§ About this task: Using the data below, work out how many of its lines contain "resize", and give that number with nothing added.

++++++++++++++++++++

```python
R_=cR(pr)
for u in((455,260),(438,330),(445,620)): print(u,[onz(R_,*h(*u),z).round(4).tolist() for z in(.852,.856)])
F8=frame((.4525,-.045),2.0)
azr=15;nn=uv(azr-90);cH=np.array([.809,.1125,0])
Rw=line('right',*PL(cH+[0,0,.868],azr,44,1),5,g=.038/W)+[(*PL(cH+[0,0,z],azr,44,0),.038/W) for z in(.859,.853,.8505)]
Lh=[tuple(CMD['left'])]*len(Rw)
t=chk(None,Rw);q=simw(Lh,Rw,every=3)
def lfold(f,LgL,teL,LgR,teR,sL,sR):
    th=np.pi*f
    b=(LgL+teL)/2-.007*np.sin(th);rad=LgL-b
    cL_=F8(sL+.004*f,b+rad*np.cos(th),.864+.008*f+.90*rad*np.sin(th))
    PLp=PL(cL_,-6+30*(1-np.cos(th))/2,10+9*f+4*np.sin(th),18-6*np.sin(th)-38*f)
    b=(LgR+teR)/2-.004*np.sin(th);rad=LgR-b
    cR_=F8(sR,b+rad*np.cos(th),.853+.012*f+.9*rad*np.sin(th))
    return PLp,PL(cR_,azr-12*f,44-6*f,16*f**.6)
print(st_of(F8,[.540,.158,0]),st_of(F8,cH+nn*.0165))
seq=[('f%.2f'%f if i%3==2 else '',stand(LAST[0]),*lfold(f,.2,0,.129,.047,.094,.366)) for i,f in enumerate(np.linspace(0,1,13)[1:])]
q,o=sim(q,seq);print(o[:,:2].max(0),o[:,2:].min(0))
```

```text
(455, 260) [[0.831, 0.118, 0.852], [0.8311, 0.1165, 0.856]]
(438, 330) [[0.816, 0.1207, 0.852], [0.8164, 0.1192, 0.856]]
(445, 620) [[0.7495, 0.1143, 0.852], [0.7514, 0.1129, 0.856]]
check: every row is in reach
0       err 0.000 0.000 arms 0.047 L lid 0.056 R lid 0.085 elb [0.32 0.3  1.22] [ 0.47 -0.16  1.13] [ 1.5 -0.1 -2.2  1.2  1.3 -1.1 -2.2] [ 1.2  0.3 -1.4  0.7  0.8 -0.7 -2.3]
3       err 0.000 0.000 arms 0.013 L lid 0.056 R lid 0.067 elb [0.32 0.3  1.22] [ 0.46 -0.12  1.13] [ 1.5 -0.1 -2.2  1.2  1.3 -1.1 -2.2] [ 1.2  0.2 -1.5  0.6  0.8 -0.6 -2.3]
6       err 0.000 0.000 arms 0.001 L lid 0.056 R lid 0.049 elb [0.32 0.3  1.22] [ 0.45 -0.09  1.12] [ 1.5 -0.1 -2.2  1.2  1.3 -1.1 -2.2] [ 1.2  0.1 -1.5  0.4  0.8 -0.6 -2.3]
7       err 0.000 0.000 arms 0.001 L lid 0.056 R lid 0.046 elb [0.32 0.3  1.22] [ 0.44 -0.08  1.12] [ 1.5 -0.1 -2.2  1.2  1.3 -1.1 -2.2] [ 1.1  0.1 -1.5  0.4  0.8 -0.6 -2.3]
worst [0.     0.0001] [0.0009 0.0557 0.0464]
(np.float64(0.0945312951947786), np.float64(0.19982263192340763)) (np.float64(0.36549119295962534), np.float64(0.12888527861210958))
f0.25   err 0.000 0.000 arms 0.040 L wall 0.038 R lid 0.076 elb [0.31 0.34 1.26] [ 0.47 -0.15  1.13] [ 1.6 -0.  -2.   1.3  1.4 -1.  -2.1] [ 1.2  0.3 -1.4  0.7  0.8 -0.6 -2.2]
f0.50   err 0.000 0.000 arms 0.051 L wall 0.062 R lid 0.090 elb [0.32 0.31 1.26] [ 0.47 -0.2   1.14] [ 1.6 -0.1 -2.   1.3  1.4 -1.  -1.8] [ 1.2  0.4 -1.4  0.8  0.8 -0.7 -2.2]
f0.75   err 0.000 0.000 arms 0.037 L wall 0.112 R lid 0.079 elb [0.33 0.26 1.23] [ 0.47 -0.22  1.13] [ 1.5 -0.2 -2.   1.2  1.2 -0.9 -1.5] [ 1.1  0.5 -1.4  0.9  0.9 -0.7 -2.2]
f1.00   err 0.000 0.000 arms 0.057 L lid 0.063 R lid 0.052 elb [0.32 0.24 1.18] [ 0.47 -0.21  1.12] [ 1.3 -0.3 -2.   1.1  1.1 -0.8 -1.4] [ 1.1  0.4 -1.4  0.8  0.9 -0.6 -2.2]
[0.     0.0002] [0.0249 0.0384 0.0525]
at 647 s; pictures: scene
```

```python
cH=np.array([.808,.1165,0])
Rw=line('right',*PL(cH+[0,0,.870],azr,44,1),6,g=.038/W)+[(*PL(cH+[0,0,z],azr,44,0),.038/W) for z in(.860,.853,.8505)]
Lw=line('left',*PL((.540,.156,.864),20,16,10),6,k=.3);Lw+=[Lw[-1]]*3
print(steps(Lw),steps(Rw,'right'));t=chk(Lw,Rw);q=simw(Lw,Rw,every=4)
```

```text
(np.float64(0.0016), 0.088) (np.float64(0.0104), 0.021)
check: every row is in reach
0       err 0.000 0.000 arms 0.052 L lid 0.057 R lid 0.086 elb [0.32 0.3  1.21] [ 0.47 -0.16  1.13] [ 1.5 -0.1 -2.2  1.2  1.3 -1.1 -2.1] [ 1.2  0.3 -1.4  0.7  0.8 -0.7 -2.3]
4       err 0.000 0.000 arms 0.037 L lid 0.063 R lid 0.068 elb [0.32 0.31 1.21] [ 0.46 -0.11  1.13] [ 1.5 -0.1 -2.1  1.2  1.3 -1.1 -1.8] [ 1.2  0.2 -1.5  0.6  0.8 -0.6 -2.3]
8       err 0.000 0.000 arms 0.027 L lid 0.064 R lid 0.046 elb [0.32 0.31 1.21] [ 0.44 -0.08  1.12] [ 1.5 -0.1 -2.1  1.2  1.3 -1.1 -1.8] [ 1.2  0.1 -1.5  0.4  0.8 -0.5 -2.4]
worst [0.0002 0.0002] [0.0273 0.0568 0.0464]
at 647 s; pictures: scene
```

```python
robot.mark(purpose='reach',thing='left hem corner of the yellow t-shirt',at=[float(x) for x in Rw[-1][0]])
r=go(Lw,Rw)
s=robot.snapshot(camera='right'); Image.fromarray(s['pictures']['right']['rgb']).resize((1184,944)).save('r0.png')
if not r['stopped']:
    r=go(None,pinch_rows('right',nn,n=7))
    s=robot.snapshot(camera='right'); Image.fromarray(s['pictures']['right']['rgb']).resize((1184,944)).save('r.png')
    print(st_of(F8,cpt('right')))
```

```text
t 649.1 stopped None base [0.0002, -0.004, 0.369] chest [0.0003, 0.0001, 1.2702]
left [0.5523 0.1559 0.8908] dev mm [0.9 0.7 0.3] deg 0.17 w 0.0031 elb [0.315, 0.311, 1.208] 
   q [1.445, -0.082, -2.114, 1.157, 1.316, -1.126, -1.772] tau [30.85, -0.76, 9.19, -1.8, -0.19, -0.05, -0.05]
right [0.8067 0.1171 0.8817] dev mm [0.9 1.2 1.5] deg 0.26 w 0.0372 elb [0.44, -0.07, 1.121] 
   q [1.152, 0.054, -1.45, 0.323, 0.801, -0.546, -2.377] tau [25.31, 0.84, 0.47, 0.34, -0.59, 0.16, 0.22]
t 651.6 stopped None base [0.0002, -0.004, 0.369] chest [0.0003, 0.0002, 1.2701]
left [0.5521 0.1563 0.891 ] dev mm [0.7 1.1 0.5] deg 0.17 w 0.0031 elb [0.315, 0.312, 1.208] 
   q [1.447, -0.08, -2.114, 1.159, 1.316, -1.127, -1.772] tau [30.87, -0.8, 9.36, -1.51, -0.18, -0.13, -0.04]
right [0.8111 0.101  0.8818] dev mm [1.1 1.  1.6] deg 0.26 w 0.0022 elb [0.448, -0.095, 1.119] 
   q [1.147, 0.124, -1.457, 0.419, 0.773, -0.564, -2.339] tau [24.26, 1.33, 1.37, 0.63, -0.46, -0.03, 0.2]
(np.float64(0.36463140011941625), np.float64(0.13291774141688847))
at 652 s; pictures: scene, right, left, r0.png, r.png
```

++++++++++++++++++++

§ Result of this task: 2